E ancora: “So che il Movimento paga i toni a volte troppo giustizialisti, ma di fatto per mesi il caso delle “firme false” ha regnato nei tg al pari di un caso di tangenti o del pericolo di un serial killer a piede libero. Nella realtà dei fatti il “reato” è stato commesso da un branco di ragazzetti, che nell’intento di aiutare qualcuno per un errore commesso nella stampa dei moduli, hanno agito nella totale ignoranza e assoluta ingenuità. Capisco la “notizia”, ma per onore della verità è giusto dare alle cose la giusta dimensione, lo spirito non era quello di un clan malavitoso, nessuno ha inventato “firme false”, si sono “ricopiate” firme (pur sbagliando) di persone che avevano espresso la volontà di firmare quei maledetti moduli. In tutto questo la perizia grafologica, alla quale mi sono sottoposta, ha riscontrato la compatibilità con “mezza” firma su 310. Perché come vagamente ricordavo avevo fatto presente che non ero capace a ricopiare e ho aiutato a compilare i campi. Le mani erano tante, come dice la perizia. Tutta questa storia, questo errore, di fatto è stato strumentalizzato a partire da quelle persone che l’hanno tirato fuori dopo ben 4 anni e mezzo, soprattutto da chi ha conservato nel cassetto quei 5 moduli con “le firme originali” e le ha tirate fuori al momento giusto, magari manovrato da qualcuno. Un atteggiamento meschino, non di certo fatto in buona fede o per amore della verità, non mi risulta infatti che le persone in questione (alcune di loro ai tempi candidate) abbiano sporto denuncia al momento dell’accaduto”.

“Voglio avere fiducia nella Giustizia – prosegue Claudia La Rocca –  solo e soltanto lei, come è indicato nella nostra Costituzione, deciderà se quanto accaduto meriterà una condanna, se sono colpevole. La mia vita (e non solo mia) negli ultimi mesi è stata stravolta, vivo in una specie di limbo e nonostante il grande sostegno ricevuto dalla gente, dagli attivisti, dai miei colleghi, verosimilmente da ogni schieramento politico regionale e dalla correttezza della stampa locale, sono tanti i rospi che ho dovuto ingoiare, come il sapere del vile tentativo di qualcuno di mettere in dubbio la mia sanità mentale, al dovermi sentire una figura “scomoda” e “compromessa”, che da una parte continua a fare il suo dovere e a restituire parte del suo stipendio, ma dall’altra parte deve quasi nascondere il suo lavoro e altro. Trovo questa storia una punizione spropositata e tristemente ingiusta. Diverse persone, amiche e sconosciute, mi dicono di non mollare e andare avanti, che io “sono il Movimento” e parole simili (che apprezzo, per carità…), la verità è che io non so nè se voglio andare avanti, mi sento fortemente disillusa, nè se avrò le condizioni per farlo”.

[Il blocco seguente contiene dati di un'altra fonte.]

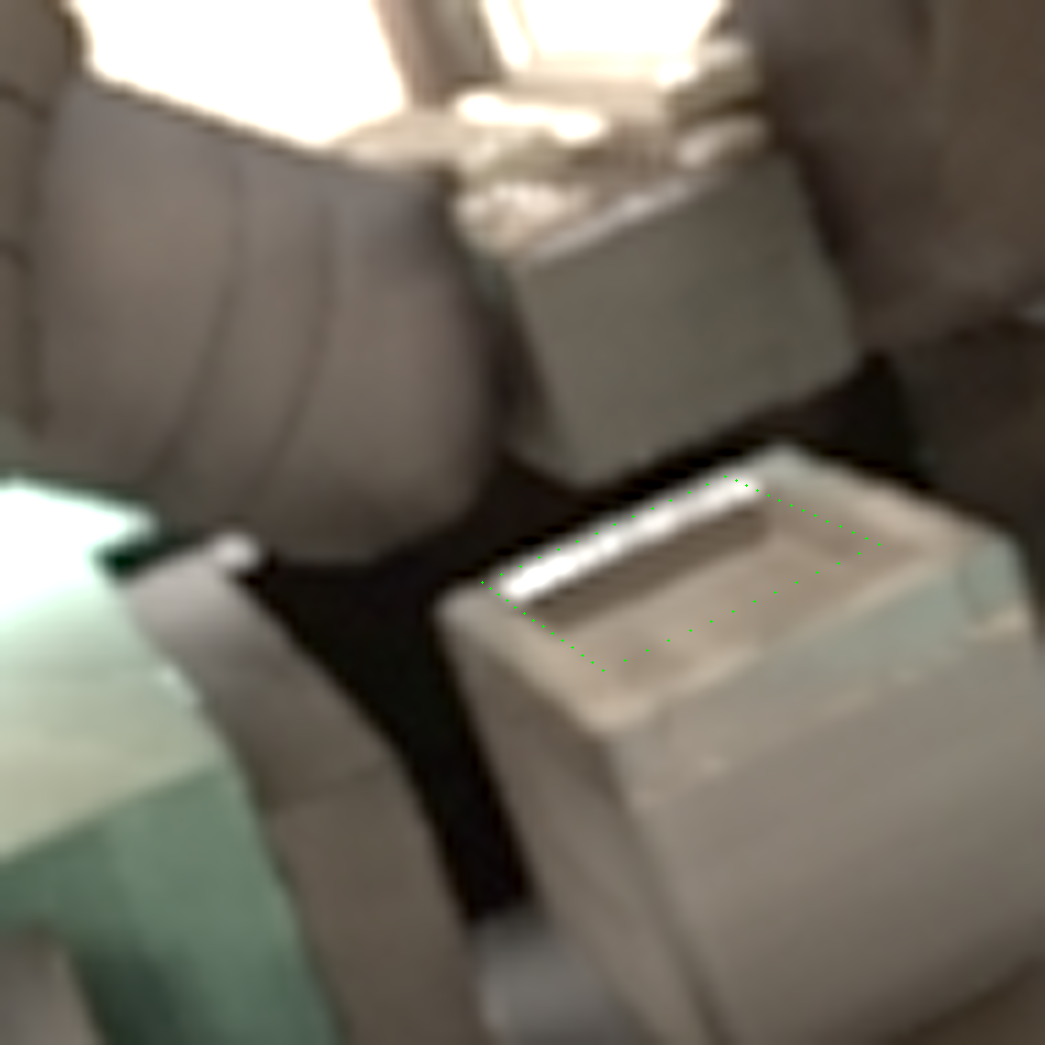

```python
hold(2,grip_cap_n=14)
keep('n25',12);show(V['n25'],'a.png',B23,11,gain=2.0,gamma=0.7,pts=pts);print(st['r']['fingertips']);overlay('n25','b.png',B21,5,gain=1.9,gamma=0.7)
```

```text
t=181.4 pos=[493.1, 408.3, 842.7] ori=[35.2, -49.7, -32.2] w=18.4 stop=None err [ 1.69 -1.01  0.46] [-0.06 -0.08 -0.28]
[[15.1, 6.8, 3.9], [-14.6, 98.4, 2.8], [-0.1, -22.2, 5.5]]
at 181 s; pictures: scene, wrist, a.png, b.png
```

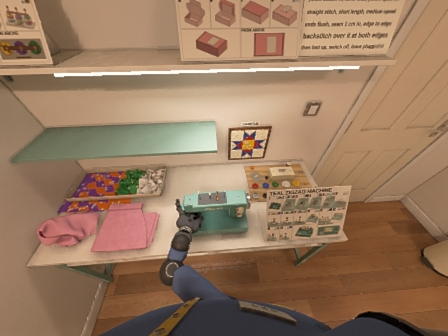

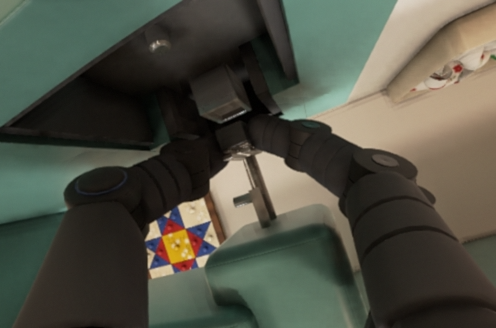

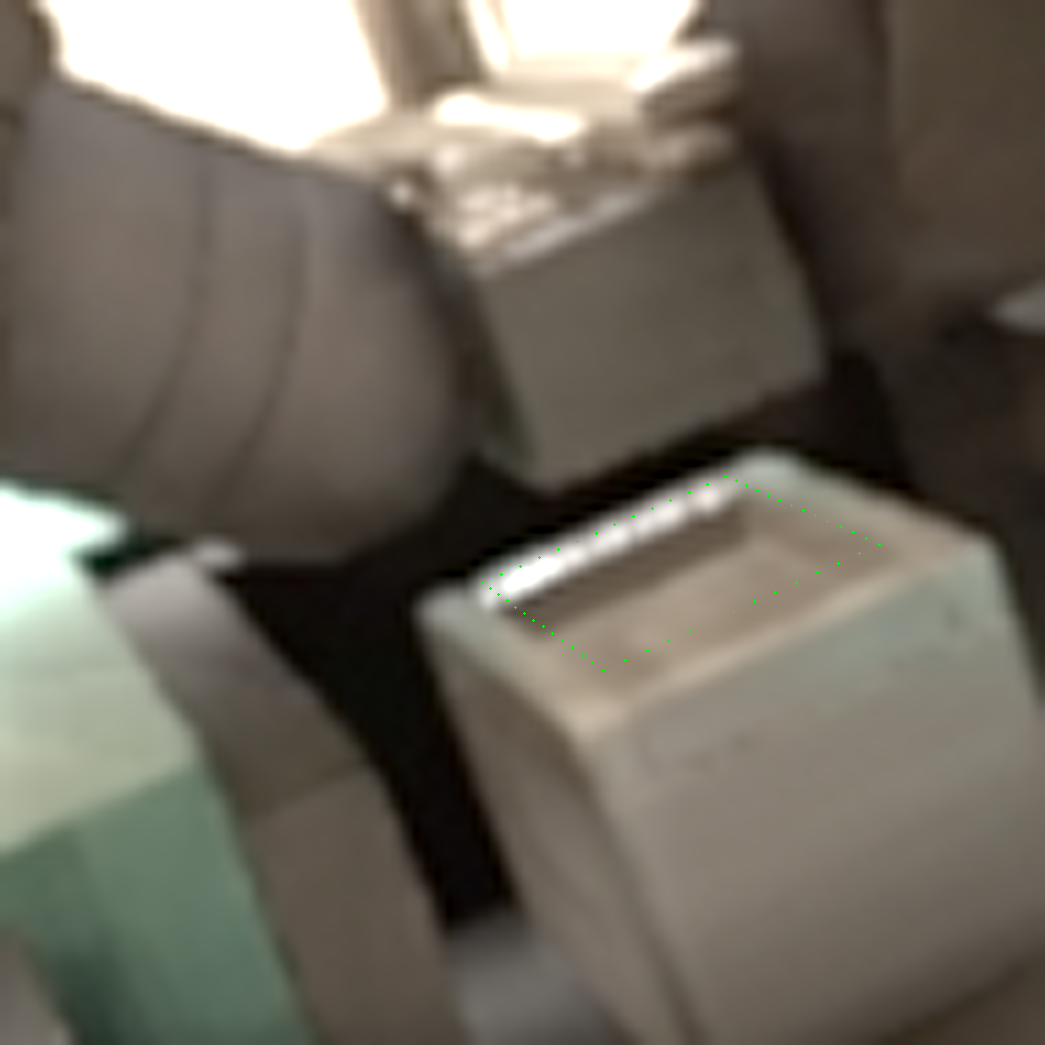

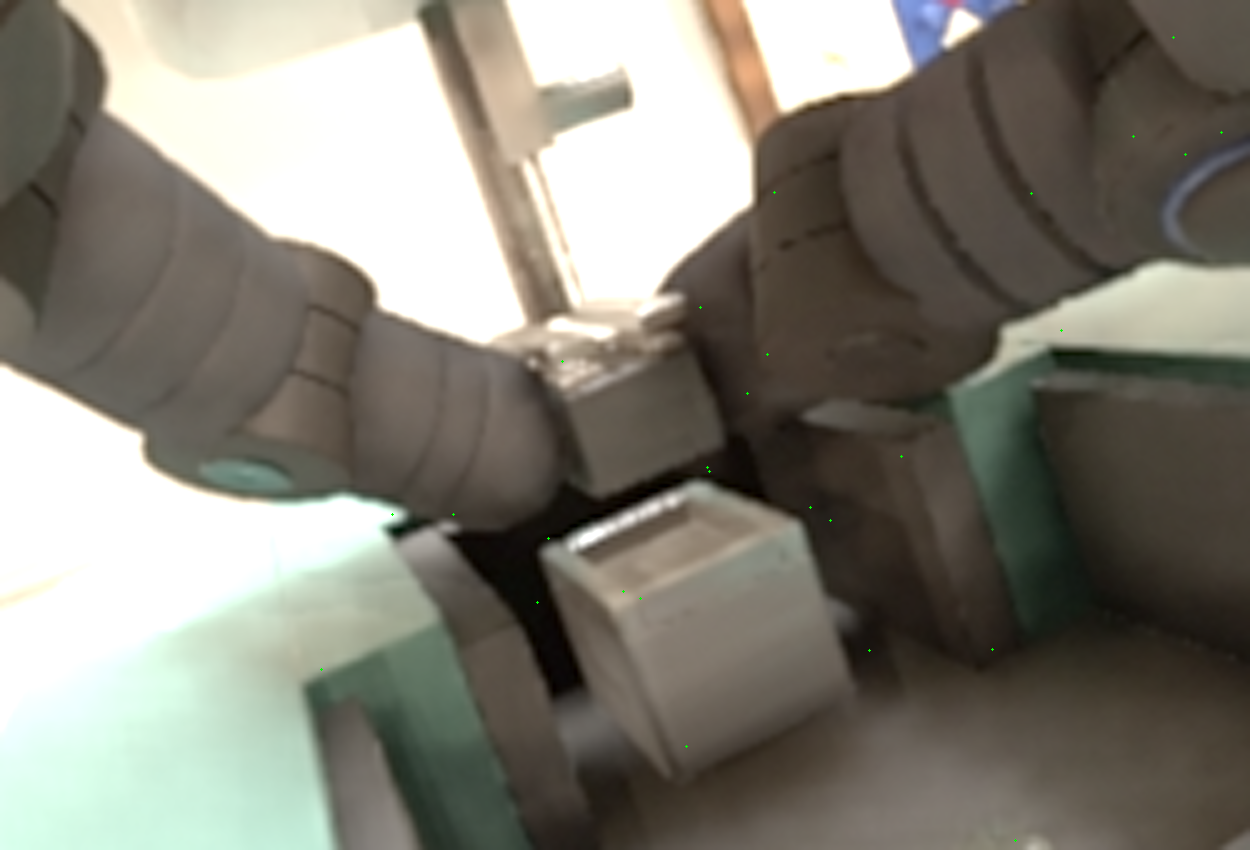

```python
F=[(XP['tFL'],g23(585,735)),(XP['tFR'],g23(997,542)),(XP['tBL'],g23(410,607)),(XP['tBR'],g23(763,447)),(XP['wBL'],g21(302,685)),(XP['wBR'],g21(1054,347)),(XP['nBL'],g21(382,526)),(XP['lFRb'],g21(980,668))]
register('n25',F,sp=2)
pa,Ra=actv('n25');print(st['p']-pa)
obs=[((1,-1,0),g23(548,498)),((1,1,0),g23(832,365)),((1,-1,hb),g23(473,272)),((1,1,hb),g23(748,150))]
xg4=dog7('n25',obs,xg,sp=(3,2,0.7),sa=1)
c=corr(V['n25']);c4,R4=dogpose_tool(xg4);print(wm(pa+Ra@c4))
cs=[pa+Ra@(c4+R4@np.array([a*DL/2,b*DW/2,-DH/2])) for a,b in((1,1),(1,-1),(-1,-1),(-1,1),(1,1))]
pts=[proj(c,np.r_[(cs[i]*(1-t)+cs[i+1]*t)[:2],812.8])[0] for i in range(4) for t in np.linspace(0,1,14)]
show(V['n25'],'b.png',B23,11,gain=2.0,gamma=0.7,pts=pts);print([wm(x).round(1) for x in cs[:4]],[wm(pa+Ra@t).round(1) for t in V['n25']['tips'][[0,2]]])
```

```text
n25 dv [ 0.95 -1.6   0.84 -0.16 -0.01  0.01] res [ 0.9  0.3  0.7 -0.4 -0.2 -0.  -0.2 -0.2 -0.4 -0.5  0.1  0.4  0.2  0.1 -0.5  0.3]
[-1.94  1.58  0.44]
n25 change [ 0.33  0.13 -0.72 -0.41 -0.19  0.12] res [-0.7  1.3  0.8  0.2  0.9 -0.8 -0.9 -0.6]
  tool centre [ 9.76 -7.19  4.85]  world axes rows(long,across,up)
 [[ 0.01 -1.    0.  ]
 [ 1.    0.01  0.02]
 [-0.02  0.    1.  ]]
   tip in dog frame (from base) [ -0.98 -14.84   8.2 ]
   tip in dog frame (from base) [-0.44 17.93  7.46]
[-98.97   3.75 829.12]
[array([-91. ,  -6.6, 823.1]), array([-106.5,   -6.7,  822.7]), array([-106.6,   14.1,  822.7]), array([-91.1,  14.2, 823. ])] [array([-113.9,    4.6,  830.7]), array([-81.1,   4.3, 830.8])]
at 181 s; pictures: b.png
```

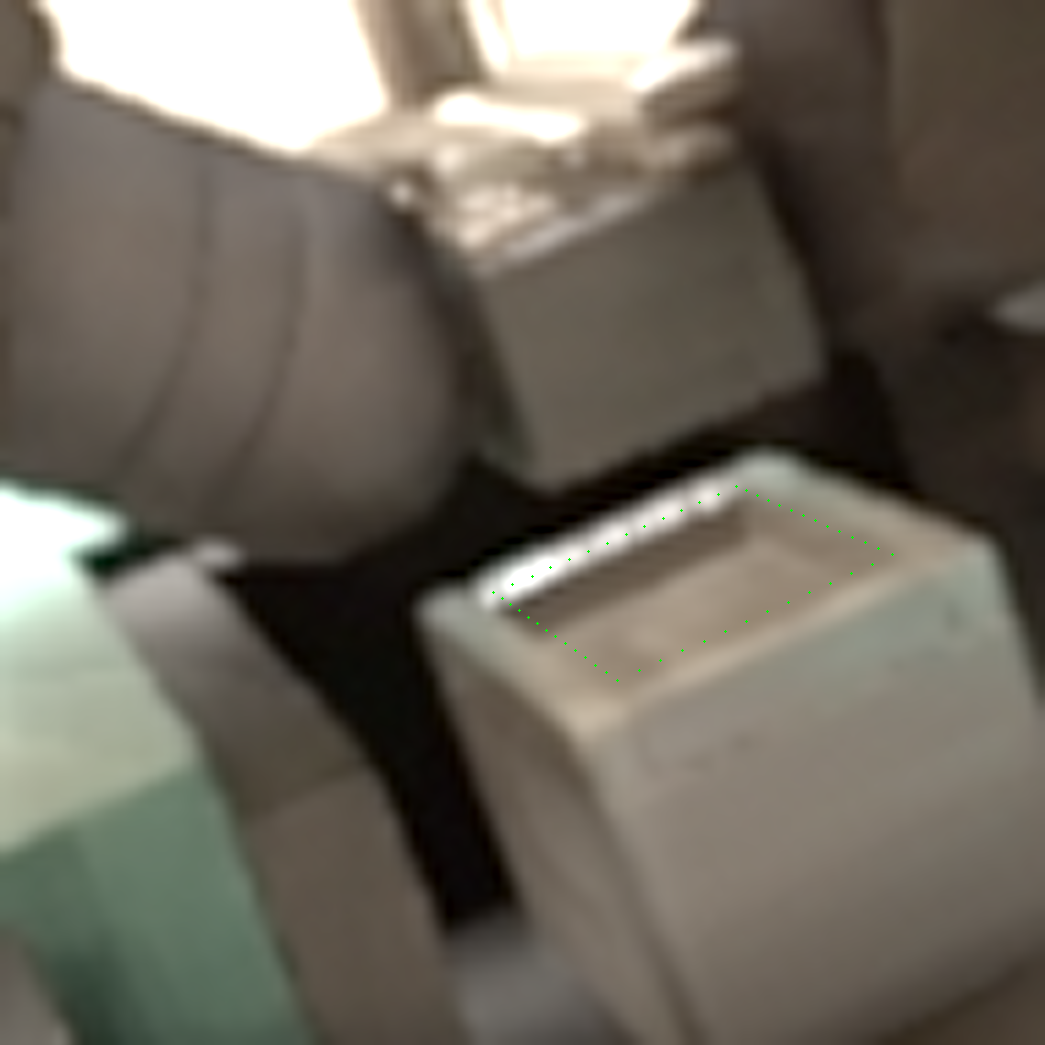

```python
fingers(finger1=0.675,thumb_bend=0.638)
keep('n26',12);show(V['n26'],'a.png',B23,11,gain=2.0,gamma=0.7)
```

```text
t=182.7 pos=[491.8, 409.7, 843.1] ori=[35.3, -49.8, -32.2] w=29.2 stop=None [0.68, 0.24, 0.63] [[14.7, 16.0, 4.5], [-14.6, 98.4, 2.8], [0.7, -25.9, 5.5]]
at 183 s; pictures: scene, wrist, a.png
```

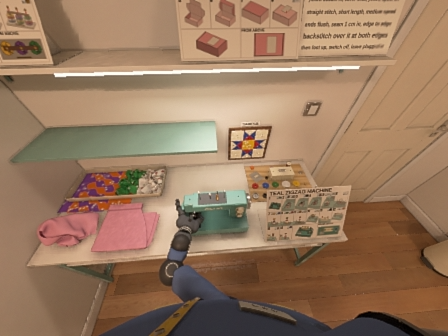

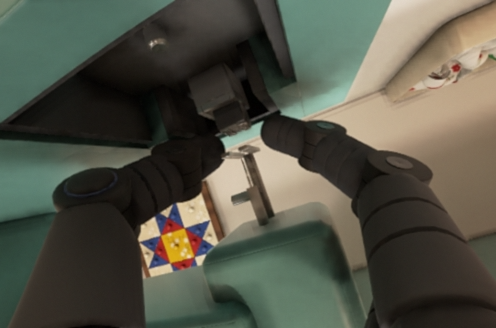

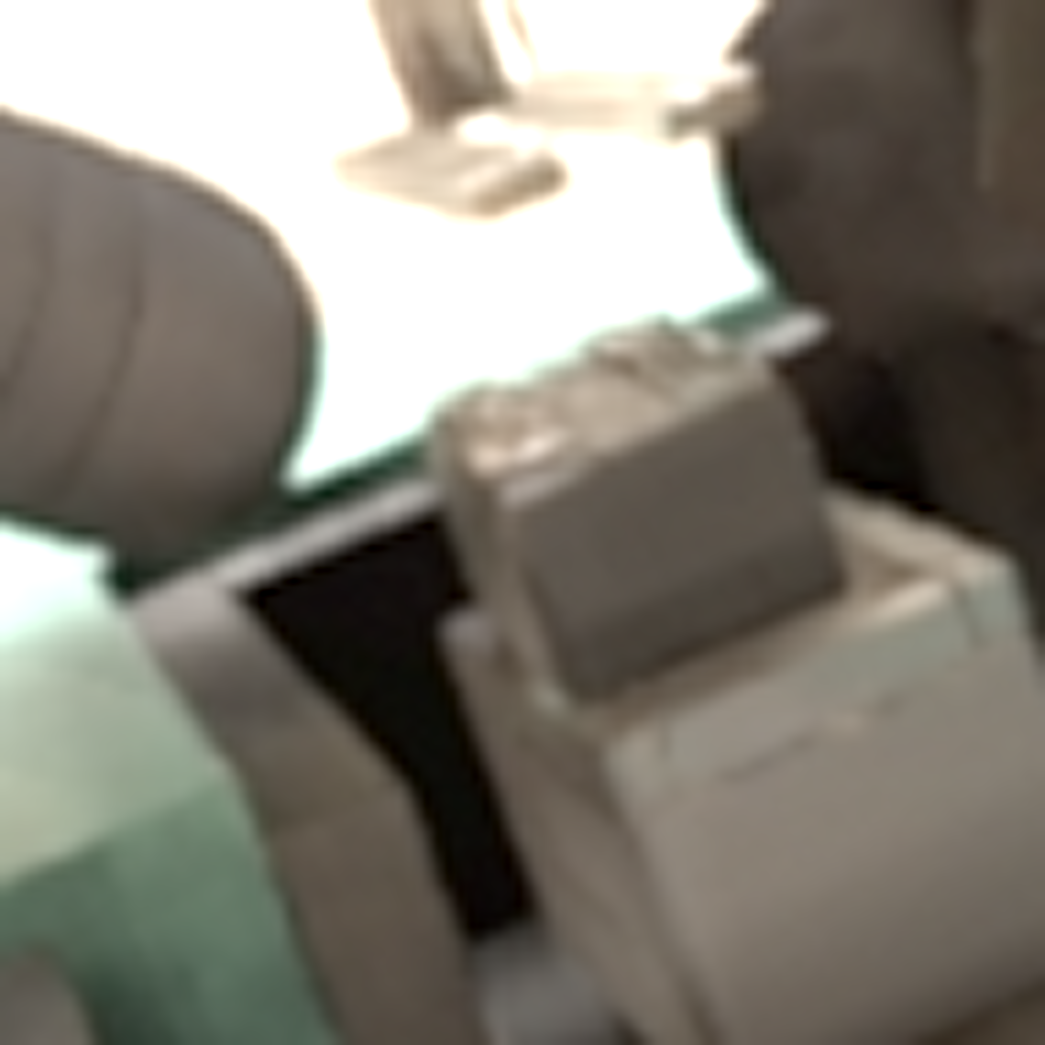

Non lo nego, delle volte mi fermo a pensare come sia tutto paradossale, al fatto che sono diventata “famosa” per questa vicenda assurda dopo tutto il lavoro che da semplice deputata inesperta e di minoranza ha portato al termine con sacrificio e determinazione, dopo aver dato il massimo per svolgere al meglio il ruolo di portavoce. Chissà dov’è la “meritocrazia”. Io non voglio essere “quella che si è pentita per le firme false”.

A questo punto, il post della La Rocca continua con un elenco di iniziative parlamentari portate avanti da lei in questi anni come deputata all’Ars. Il suo sfogo, arriva dopo poche ore dalla pubblicazione su LiveSicilia del resoconto delle dichiarazioni della parlamentare ai magistrati: nel suo interrogatorio ai pm, Claudia La Rocca ha raccontato quello che avvenne la convulsa sera di aprile, quando centinaia di sottoscrizioni vennero copiate dalle originali. Nel verbale depositato agli atti del procedimento emergono chiari i segni della spaccatura fra il gruppo dei deputati siciliani di cui la La Rocca, indagata e rea-confessa fa parte, e i parlamentari nazionali “guidati” da Riccardo Nuti, pure lui indagato.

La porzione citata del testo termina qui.